Better Than Bonds: 3 Funds Yielding More Than 9 Percent

Adam Fischbaum's picture

Tuesday, May 9, 2017 - 2:30pm

by Adam Fischbaum

I've looked at bond inventories (bonds for sale by various firms all along the street) on, more or less, a daily basis for the past 20 years. It's a habit. It doesn't necessarily mean I'm going to buy something. The main purpose of the exercise is to get a feel for the bond market that goes beyond looking at where Treasury bond yields are for that particular day. I see what investors are willing to pay for bonds based on multiple factors, the most important being yield and safety.

In recent years, it seems that most investors have been more concerned with quality and capital preservation than yield. That's no surprise in light of the volatility financial markets have experienced since the Financial Crisis of 2008. Accommodative Federal Reserve policy and investor fear have kept rates at historical lows for nearly a decade.

But now that's changing -- albeit slowly.

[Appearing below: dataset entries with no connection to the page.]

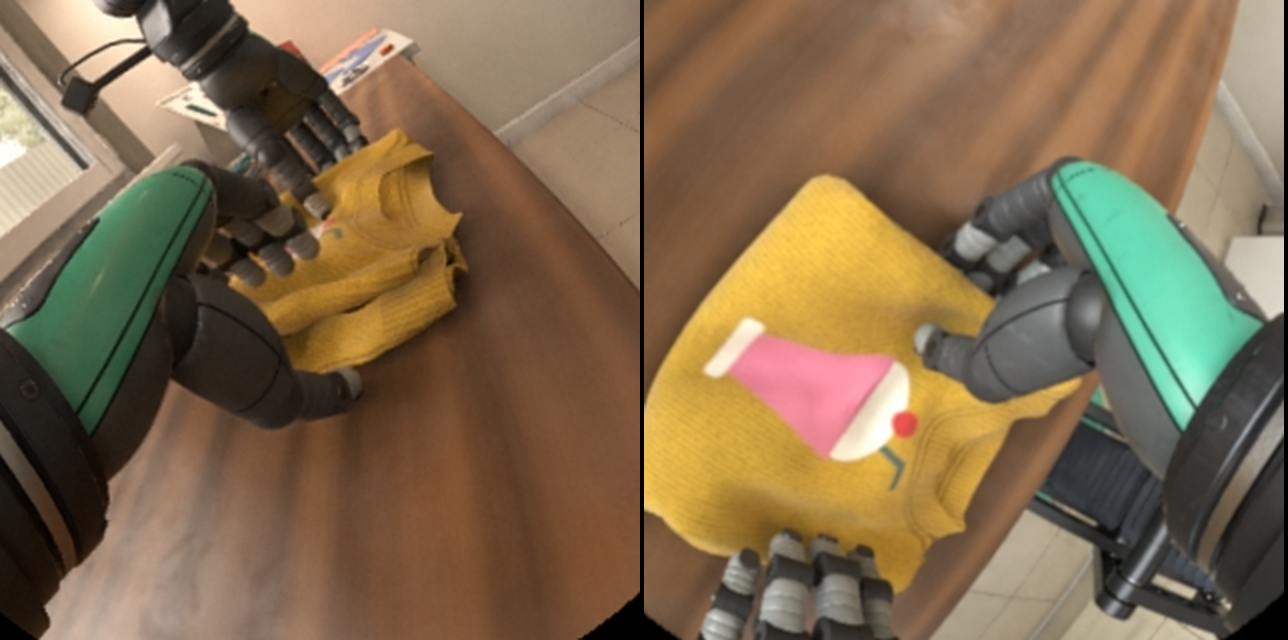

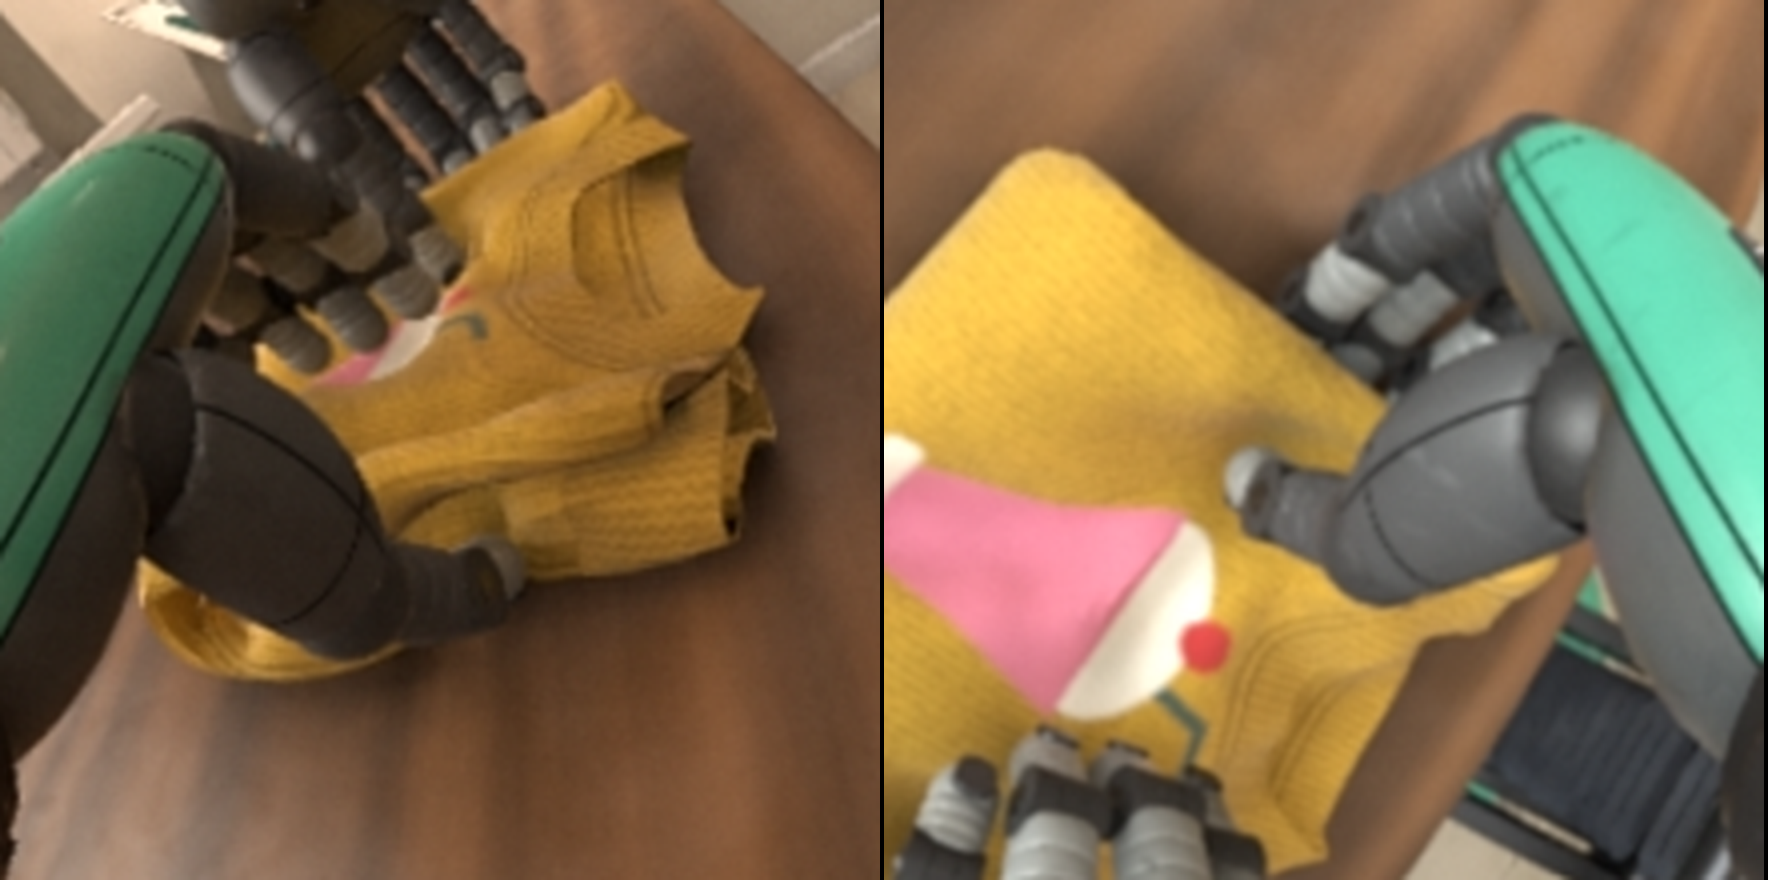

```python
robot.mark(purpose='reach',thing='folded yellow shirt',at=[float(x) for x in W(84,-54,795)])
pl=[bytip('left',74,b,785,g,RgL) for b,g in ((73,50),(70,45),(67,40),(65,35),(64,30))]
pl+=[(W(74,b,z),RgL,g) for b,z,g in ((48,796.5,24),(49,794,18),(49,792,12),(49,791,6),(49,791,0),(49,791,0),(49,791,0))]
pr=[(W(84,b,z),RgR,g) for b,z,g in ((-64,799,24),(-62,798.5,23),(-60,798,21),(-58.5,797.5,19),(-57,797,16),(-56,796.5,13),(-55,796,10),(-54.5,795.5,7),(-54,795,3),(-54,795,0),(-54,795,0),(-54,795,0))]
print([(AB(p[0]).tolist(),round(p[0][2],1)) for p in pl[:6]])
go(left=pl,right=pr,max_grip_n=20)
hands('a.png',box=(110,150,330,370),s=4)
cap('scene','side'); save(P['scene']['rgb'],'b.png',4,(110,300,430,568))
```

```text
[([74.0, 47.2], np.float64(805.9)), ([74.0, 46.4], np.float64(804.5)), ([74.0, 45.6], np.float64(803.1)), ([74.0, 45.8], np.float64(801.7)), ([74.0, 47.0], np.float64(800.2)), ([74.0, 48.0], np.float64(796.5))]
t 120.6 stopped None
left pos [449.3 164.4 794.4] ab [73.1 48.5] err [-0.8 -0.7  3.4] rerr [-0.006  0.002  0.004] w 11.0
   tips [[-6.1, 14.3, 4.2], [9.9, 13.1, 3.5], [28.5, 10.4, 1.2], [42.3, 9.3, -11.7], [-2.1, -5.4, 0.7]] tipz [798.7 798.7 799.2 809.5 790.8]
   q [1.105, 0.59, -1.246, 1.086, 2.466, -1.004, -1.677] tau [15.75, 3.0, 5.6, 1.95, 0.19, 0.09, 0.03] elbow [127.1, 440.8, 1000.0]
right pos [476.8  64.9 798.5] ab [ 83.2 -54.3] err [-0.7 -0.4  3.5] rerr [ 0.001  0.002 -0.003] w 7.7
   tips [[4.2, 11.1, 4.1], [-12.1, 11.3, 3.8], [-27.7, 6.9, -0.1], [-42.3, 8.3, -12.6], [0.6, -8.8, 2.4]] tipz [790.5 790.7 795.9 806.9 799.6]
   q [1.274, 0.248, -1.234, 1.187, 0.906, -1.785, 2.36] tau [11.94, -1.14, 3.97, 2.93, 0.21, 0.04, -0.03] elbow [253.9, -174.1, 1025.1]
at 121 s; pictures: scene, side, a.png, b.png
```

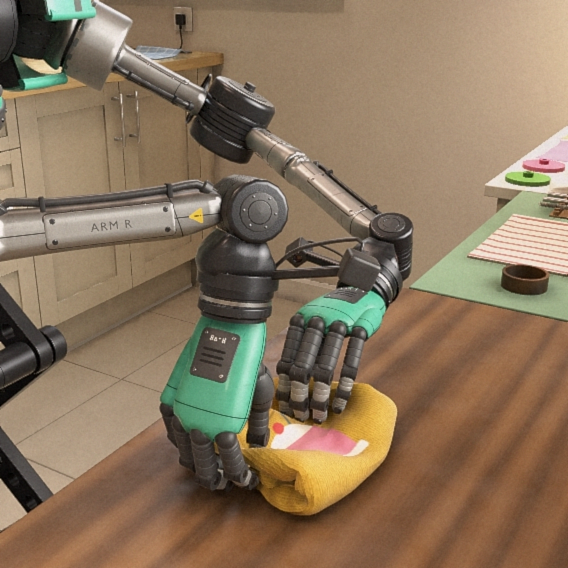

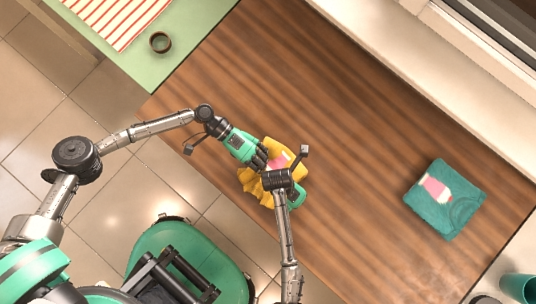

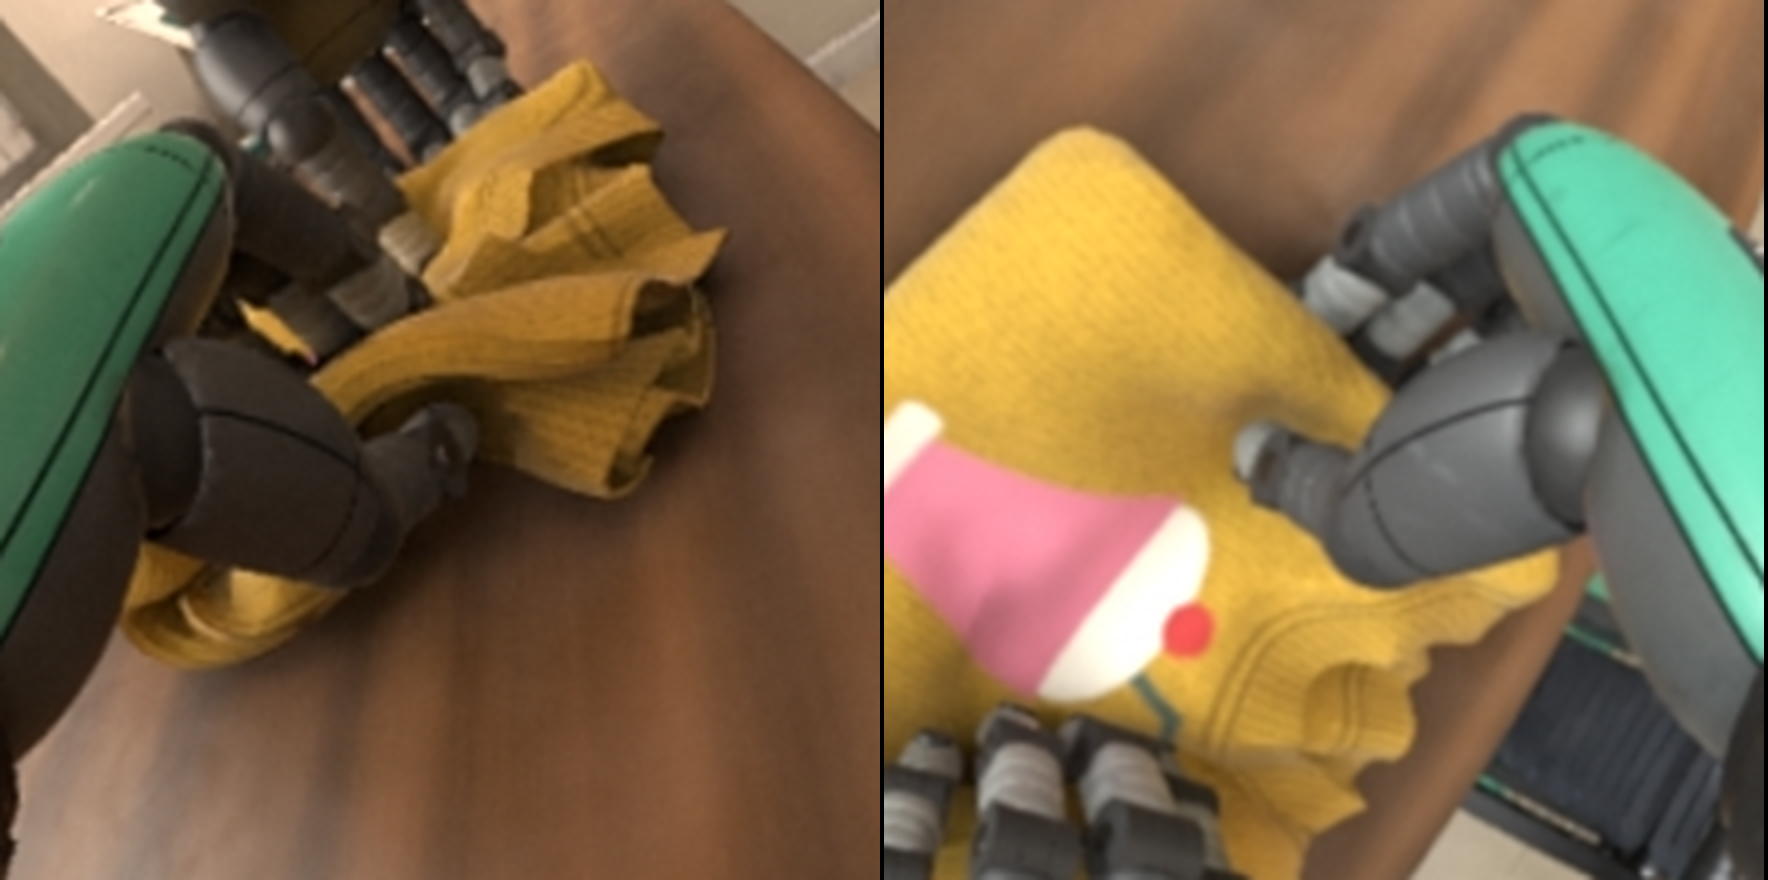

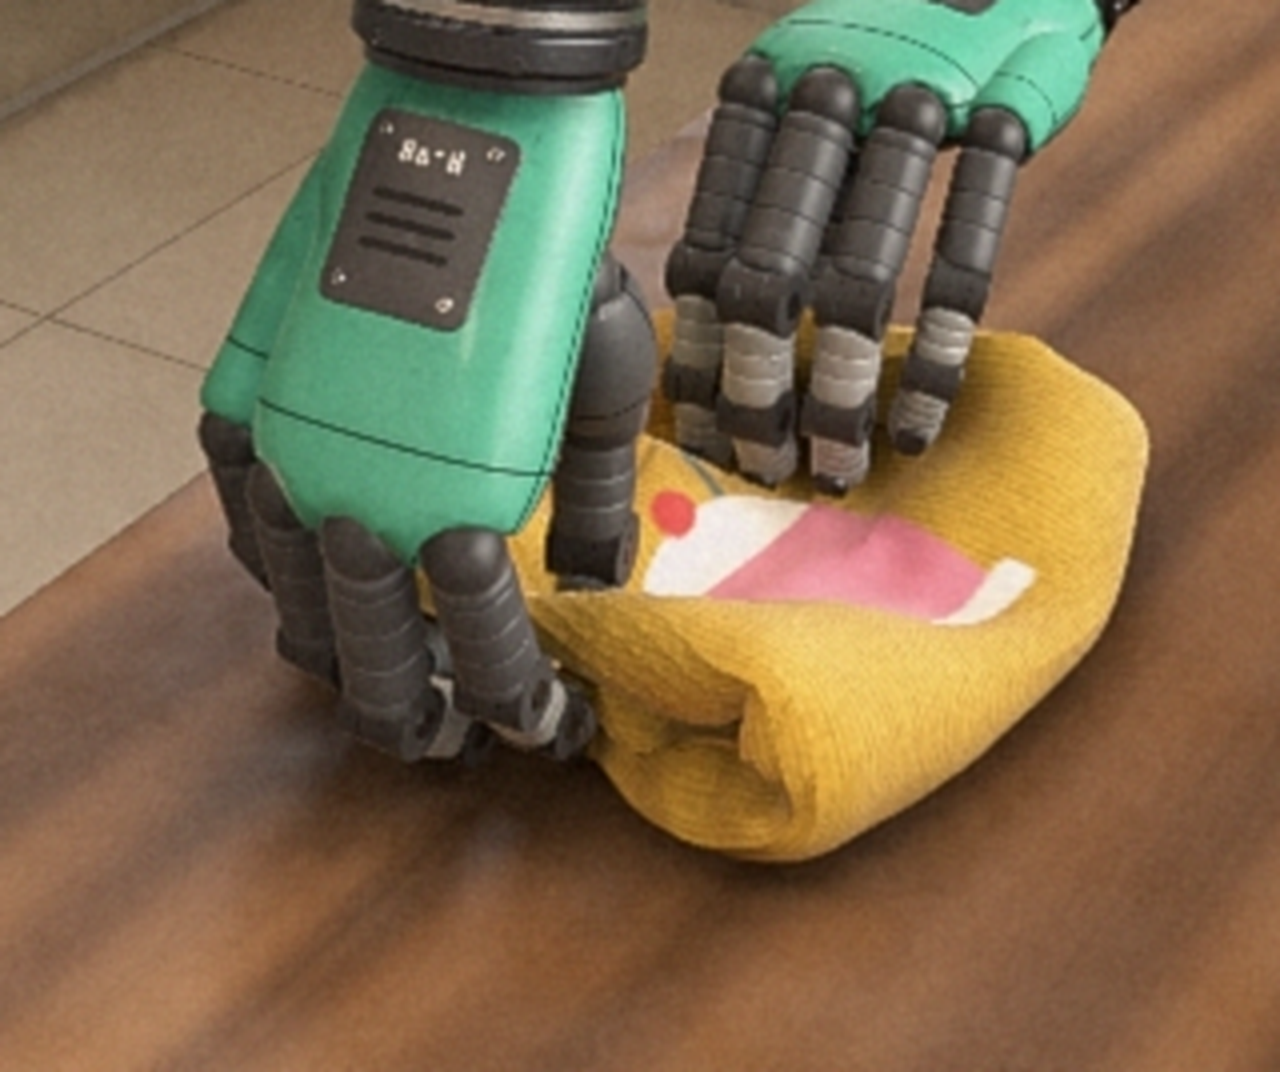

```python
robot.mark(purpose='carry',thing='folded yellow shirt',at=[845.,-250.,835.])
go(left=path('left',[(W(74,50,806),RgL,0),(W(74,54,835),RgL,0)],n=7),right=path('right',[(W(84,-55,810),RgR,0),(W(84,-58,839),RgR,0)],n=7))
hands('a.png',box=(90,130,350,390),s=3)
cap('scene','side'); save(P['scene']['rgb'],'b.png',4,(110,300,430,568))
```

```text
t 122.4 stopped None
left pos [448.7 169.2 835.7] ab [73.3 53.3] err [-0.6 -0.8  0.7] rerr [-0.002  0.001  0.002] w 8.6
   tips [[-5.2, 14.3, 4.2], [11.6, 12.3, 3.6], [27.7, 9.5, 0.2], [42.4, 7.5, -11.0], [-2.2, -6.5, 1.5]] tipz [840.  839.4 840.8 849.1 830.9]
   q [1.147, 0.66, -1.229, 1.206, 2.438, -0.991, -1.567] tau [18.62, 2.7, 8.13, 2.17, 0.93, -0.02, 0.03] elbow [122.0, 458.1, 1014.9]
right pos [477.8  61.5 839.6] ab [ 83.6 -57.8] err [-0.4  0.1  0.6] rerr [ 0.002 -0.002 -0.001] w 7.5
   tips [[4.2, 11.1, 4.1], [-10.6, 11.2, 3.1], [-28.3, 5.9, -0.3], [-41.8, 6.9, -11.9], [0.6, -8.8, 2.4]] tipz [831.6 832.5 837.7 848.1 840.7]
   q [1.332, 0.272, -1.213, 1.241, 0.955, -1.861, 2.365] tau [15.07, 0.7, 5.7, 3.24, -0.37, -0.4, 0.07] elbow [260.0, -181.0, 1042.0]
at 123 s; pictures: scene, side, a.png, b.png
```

The unexpected election of Donald Trump, while inspiring a tangible rally in stocks, has sparked an upward movement in bond yields (prices go down) due to anticipated inflationary pressure from possible infrastructure spending and tighter foreign trade policy. The Federal Reserve gradually shifting away from its zero-rate federal funds policy is also a contributing factor. 

As the Fed shifts from an accommodative policy, the result will be the shrinking of its balance sheet, meaning the central bank will be selling instead of buying bonds. Expect this to put gradual pressure on bond yields and prices.

But waiting for the yield on the 10-year Treasury to reach 4% may be like watching grass grow or paint dry. Deutsche Bank analyst David Bianco recently quipped that "We are more likely to go to Mars" before the 10-year hits 4%.

So where do investors go for bond-style performance (to bring balance to a portfolio) and decent income? Lately, I've been on a bit of a closed end fund (CEF) kick. There's value to be found in the CEF space and the yields are magnificent. Here are three ideas that are a better choice right now than bonds.

1. CBRE Clarion Global Real Estate Income Fund (NYSE: IGR) 
A long-time staple of Street Authority's Daily Paycheck real-money portfolio, IGR throws off an impressive 7.9% yield while trading at an 11.4% discount to its net asset value (NAV). Real estate has long been a decent bond proxy. It lays there and produces steady income with a lower correlation to traditional equities. Publicly-traded Real Estate Investment Trusts (REITs) are a great way for individual investors to gain exposure to real estate as an asset class without the hassle of being a landlord.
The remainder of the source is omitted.